If you have a relative who has a disability, you may have concerns about his or her ability to pay for basic living expenses and medical care. You may also worry that your loved one may be vulnerable to financial abuse. Setting up a special needs trust may put your mind at ease.
A special needs trust is an important estate planning tool. With this type of trust, you set aside funds for your relative’s benefit. Because you do not transfer ownership to him or her, your loved one continues to be eligible for means-tested government assistance, like Medicaid or Supplemental Security Income.
If maintaining eligibility for financial help is a priority, the special needs trust must not pay for the same expenses that government programs cover. Therefore, it may be useful to refer to the trust as a supplemental needs trust.

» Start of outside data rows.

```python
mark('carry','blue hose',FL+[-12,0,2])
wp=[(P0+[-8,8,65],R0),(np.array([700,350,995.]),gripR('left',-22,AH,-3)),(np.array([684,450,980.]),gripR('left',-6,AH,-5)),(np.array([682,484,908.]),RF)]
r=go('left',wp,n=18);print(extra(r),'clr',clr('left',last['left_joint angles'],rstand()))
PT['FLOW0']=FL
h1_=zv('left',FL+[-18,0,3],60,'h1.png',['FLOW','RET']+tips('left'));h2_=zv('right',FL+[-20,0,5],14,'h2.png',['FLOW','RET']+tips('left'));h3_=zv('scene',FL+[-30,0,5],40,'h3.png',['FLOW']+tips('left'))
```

Rather than paying for housing, utilities, fundamental medical care and other related costs, disbursements from the trust may only go to supplemental expenses. These typically include the following:
- Housing modifications
- Vocational training
- Travel expenses
- Hobby costs
- Restaurant meals
- Other similar expenses
The special needs trustee
You do not have to monitor fund disbursements to ensure they do harm your loved one’s eligibility for government help. When you establish the trust, you choose a trustee to manage it. Along with investing trust funds and performing recordkeeping duties, this individual approves all fund disbursements.
More importantly, the special needs trustee acts as a fiduciary for the beneficiary. This means the trustee may connect your relative with services he or she is having trouble accessing.